Образец этот я держал у себя на столе в лаборатории под стеклянным колпаком. Сколько раз, выливая в раковину зловонные реактивы после неудачного опыта, я смотрел на этот маленький темный кубик, и это являлось для меня новым стимулом в работе.
Очень тяжелой бывает минута, когда в молодости начинаешь понимать, что одним только святым огнем, одним только желанием нельзя двинуть науку ни на миллиметр вперед. После того как число моих неудачных опытов перевалило за тысячу, а лаборанты, вынося обугленные образцы целыми корзинами, начали уже откровенно перемигиваться, я вспомнил о Северном море. Я уже говорил вам, что все это происходило в Гамбурге.
С этими словами Райнер обернулся туда, где над матовой деревянной панелью на стене виднелся экран телевизора, и показал палочкой одно место на Земле. Ее северное полушарие, освещенное светом, притушенным тучами, выделялось на черном фоне. На самом краю диска, между отрогами Скандинавского полуострова и темным массивом Европы, врезалось море — и палочка, скользнув по стеклу экрана, прошла, невидимому, над тем местом, где у основания Ютландского полуострова лежит Гамбург. Впервые за всю свою историю человек воспользовался Землей с расстояния тысячи километров, как картой. Простой жест Райнера внезапно отвлек нас от воспоминаний и перенес вглубь межпланетного пространства. Тем временем химик, все еще водивший палочкой по экрану, словно это доставляло ему какую-то детскую радость, продолжал:
— Я начал ходить в порт, к морю, чтобы немного освежить голову. Насколько раньше я был уверен в себе, не сомневаясь, что знаю все и что только один шаг отделяет меня от заветной двери, — меня поймет всякий, кто хоть раз в жизни испытывал опьяняющую радость приближения к двери, за которой таится разрешение загадки, — настолько теперь мне казалось, что я ничего не знаю — и даже хуже того, — что ничего у меня не получится, так как, попросту говоря, я для этого слишком глуп.

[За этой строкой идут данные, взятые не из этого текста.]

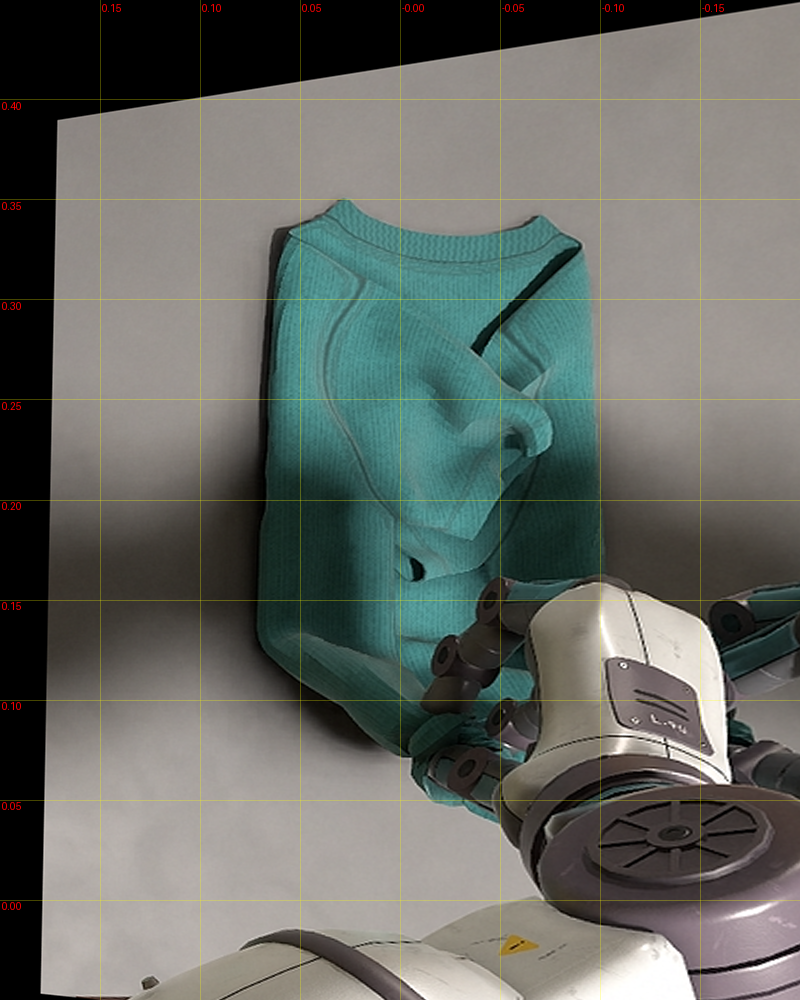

Осеннее море становилось все более бурным, и по волнам, высоким, темным волнам порта, ползали баржи, а дальше, в открытом море, шли корабли, пароходы, и время от времени появлялись паруса рыбачьих скутеров. Я ходил на мол и оставался там так долго, что сторожа заподозрили во мне человека, который хочет покончить самоубийством и никак не может решиться. Но голова моя была полна силиконами и полистиренами, и я не видел ни сторожей, ни моря, ни кораблей, — во всяком случае, мне казалось, что я их не вижу. Я был немного похож на ребенка, которому дали рассыпанную мозаику из множества мелких кусочков и велели сложить ее, а он не умеет. Я не знал, что с чем соединять, но то ли по привычке, то ли от безнадежности складывал мысленно разные фрагменты. Ничего не получалось. Тогда я принялся ходить к профессорам и мучить их вопросами, пока один из них, потеряв терпение, не сказал: «Я, что ли, должен делать за вас?» — и раз навсегда избавил от меня и себя и других. Я снова вернулся к морю. Теперь мне известно, но тогда я не знал, потому что голова у меня, как я уже сказал, была битком набита полистиренами, что уходил я домой только тогда, когда возвращалась одна рыбачья флотилия, вернее — один небольшой парусник, самый быстроходный из всех. У него были как-то особенно подняты паруса. Часто, когда становилось уже совсем темно, я не уходил, а стоял и ждал его. С каким-то не вполне объяснимым любопытством я следил, как он двигался среди пенящихся волн. Я в навигации разбирался слабо, а в том, как он двигался, словно оснащенный крыльями, не было ничего такого, что я мог бы связать со своей работой. Просто прибытие этого парусника было для меня знаком, что прогулку на молу пора кончать.
Однажды вечером, когда я стоял так на бетонном конце мола и ждал, вдруг пошел дождь. Погода, до сих пор ветреная, переходила в бурю. Когда стало уже совсем темно, показались скутеры. Тот, самый быстроходный, был виден очень хорошо, так как его белые паруса выделялись на темном фоне моря. Высокие волны хлестали с такой силой, что за несколько минут вся одежда на мне промокла, но какое-то непонятное чувство не позволило мне уйти. Ветер все усиливался, пронзительно воя, а поверхность моря то поднималась, то опадала. Все скутеры убрали паруса, только тот белый кораблик шел под всеми парусами, даже поднял новые, и был похож на белую, по грудь погрузившуюся в волны птицу, пытающуюся взлететь могучим взмахом крыльев. Быть может, картина была вовсе не такая уж поэтическая, но я уже сказал, что я сухопутная крыса и с навигацией совершенно не знаком. Когда я увидел, как этот кораблик, подняв паруса и набирая скорость, приближается к остальным, обгоняет их и уходит в туман и мглу, со мной произошло что-то, заставившее меня немедленно вернуться домой. Я решил, что организм у меня менее вынослив, чем голова: она жаждет каких-то сильных впечатлений, а он требует только отдыха. Вернувшись домой, я собрал свои карточки и — пусть посмеется над этим, кто может! — решил выписать новую литературу, чтобы как можно скорее с ней познакомиться. Так, с пером в руке, я уснул за письменным столом на половине недописанного слова. Мне приснился удивительный сон.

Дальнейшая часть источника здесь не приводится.